But, as I understand it, we the "citizens" are responsible for the actions
of "our" governments. It is we who are privileged to live in so-called "democracies"
and so we are collectively guilty for what we allow to be done in our name,
to both to the civilian population of Iraq and to others around the world.
Ignorance is no defence. The existence of other tyrants, worse or not, is
no defence.
In 1999 I renounced my US citizenship in shame and disgust having arrived
at the logical, albeit belated, conclusion that my government was not worthy
of my funding - through taxes - and certainly not my allegiance. Paying for
roads and schools is one thing, paying for "Weapons of Mass Destruction"
to the point of insanity and nurturing global oppression is another thing
all together. No moral being can be compelled to fund war, death and murder.

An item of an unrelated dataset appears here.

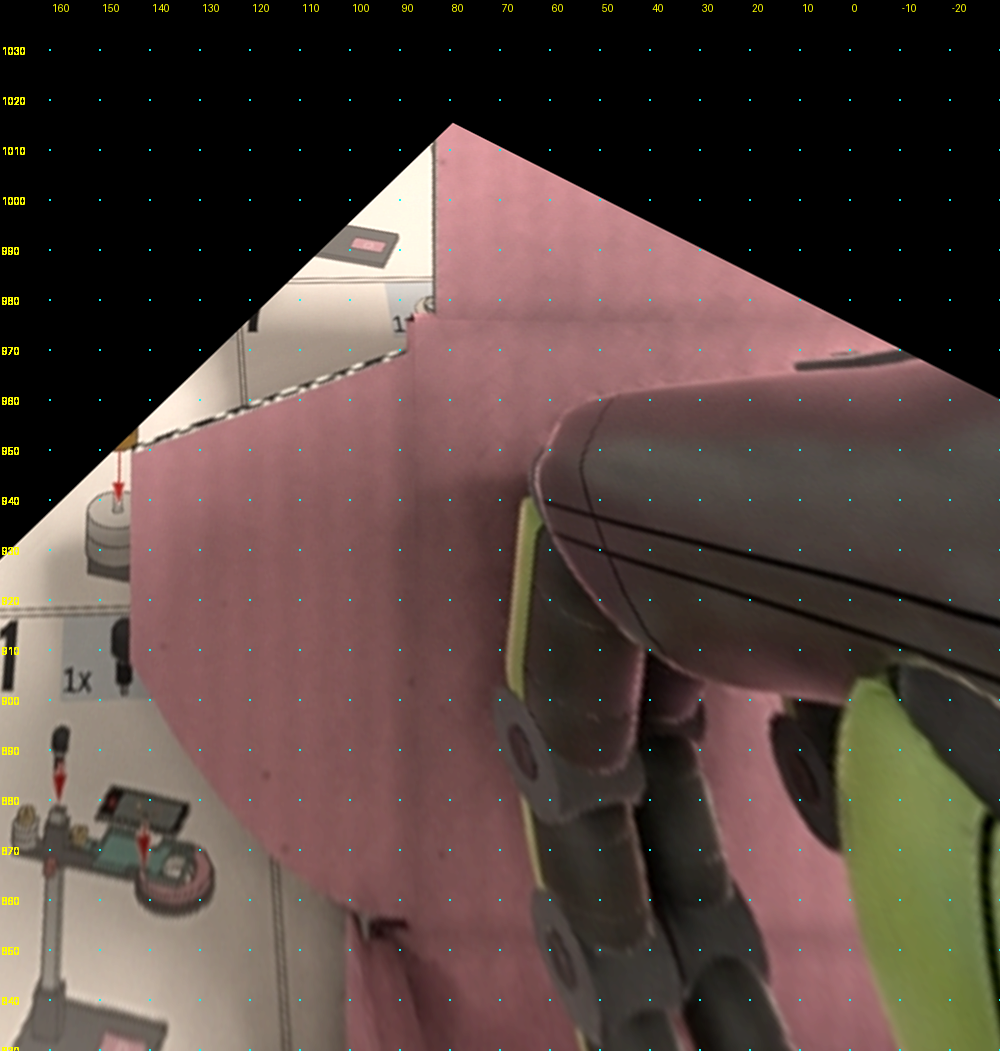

Only the most indoctrinated can not see the irony in the United States, with
its long record of intervention and around the world, prosecuting this war
on terrorism. A leader of a nation with thousands of nuclear weapons - and
who has declared his right to use them - is ready to pulverize one of the
poorest nations on the planet on the grounds that they may be planning to
develop similar weapons themselves.
This "War on Terror" is becoming the ultimate "War on Freedom", in the United
States and around the world. George Bush has said that "every nation, in
every region, now has a decision to make, either you are with us, or you
are with the terrorists."
But we do not only have two choices, For the record, I am not with George
Bush or with the terrorists. And that is why, when this war finally begins,
I will be in Iraq - with the people of Iraq. I invite everybody to join me
in declaring themselves not citizens of nations but world citizens prepared
to act in solidarity with the most wretched on our planet and to join us
or to support our efforts in other ways. In doing so I honour the principles
and laws of the Universal Declaration of Human Rights. And if I should die
in Iraq, it will be as a man at peace with himself because he saw the truth
and acted on it.
* Ken Nichols O'Keefe of the Universal Kinship Society is leading the volunteer
mission of peace activists who will be acting as human shields in Iraq. See
www.uksociety.org for more information.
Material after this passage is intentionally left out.